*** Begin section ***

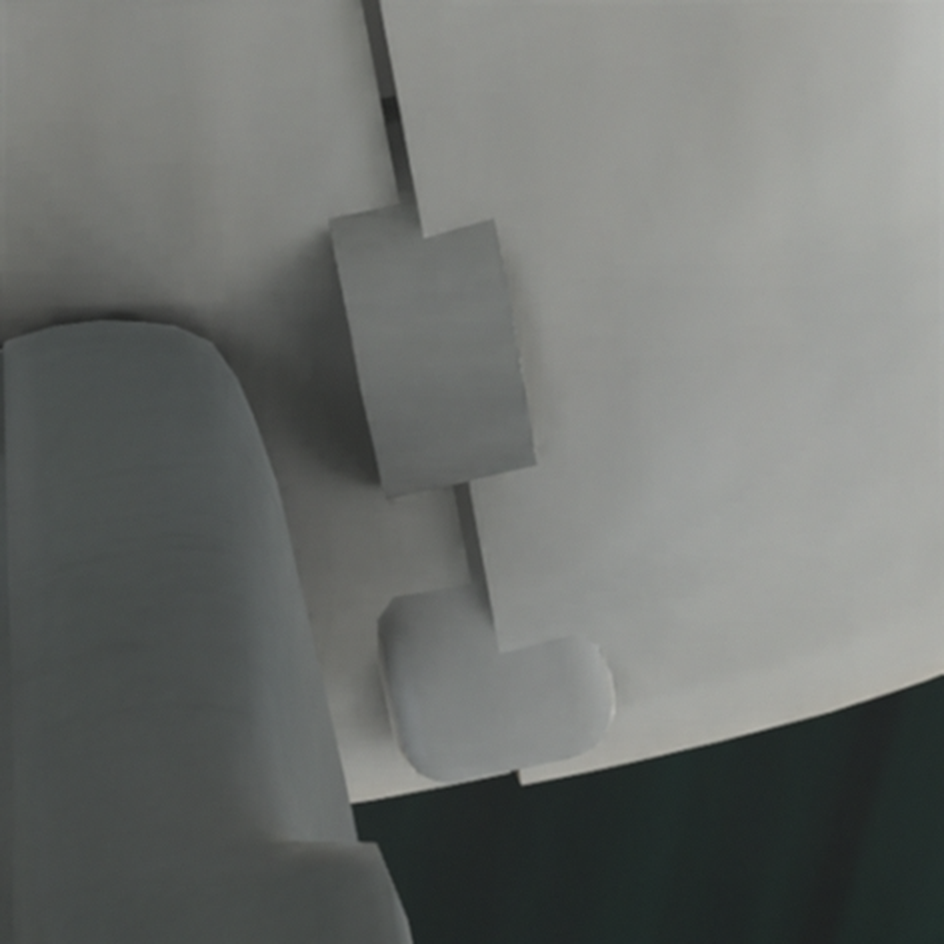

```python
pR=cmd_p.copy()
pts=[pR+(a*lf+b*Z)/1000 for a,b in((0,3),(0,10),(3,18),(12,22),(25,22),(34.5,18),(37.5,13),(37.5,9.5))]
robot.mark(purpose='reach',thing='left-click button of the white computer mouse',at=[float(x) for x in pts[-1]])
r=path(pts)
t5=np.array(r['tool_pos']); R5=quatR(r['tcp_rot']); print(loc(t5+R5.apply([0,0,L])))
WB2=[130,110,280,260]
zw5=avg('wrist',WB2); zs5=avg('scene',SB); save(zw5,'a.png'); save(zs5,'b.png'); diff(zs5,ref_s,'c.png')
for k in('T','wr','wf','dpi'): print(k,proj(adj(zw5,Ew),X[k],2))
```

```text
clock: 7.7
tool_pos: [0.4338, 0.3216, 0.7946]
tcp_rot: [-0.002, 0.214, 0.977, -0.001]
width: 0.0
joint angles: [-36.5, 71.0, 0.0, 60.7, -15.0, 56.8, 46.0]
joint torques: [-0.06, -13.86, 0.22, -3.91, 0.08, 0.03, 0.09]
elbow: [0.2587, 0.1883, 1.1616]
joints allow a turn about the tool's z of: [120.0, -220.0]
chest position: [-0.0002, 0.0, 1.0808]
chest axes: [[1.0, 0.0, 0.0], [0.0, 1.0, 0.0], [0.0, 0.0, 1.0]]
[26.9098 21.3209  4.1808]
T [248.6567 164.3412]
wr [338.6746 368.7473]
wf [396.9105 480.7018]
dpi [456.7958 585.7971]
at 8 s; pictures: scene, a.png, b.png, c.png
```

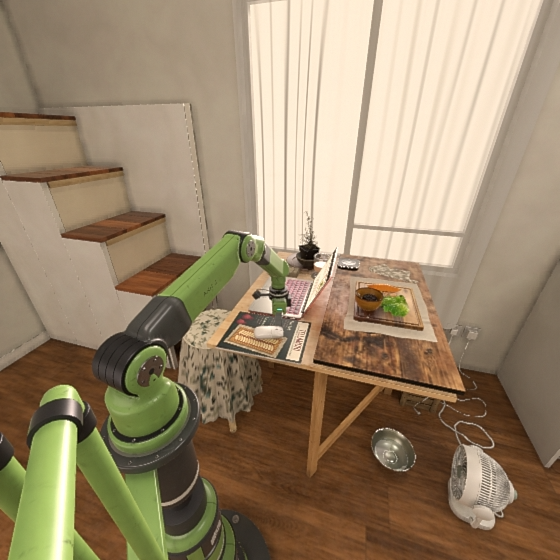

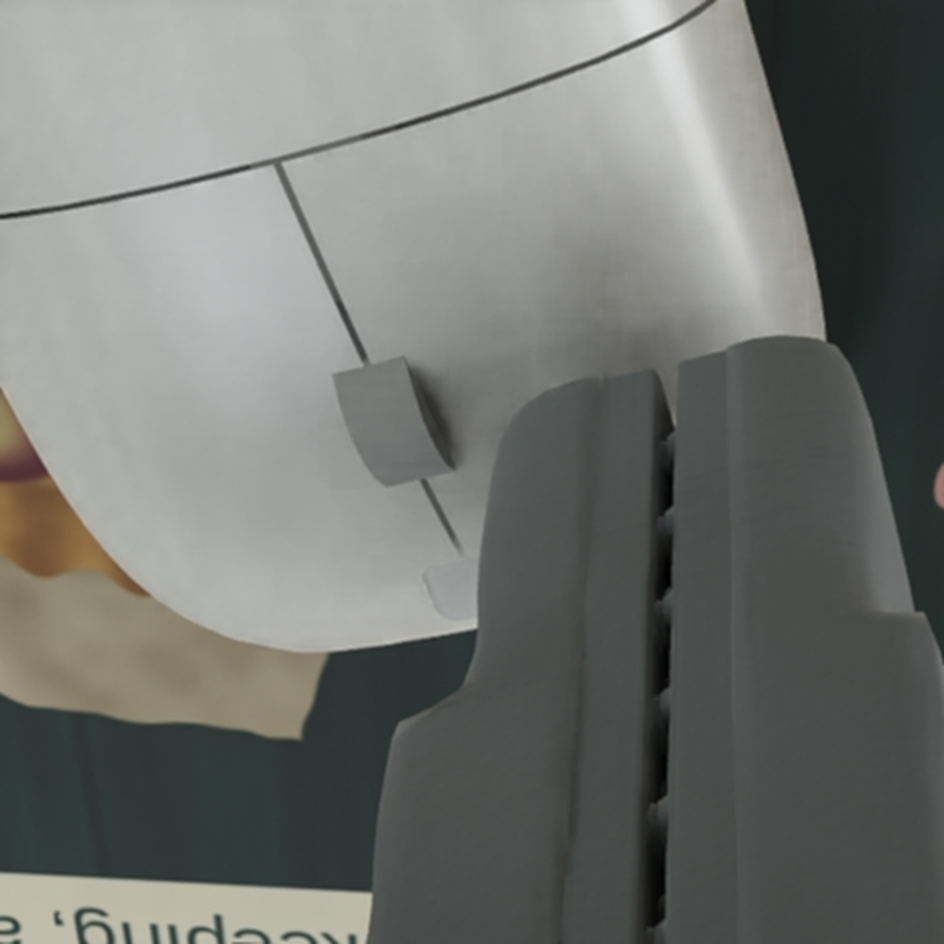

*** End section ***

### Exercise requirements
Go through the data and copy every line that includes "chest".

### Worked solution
chest position: [-0.0002, 0.0, 1.0808]
chest axes: [[1.0, 0.0, 0.0], [0.0, 1.0, 0.0], [0.0, 0.0, 1.0]]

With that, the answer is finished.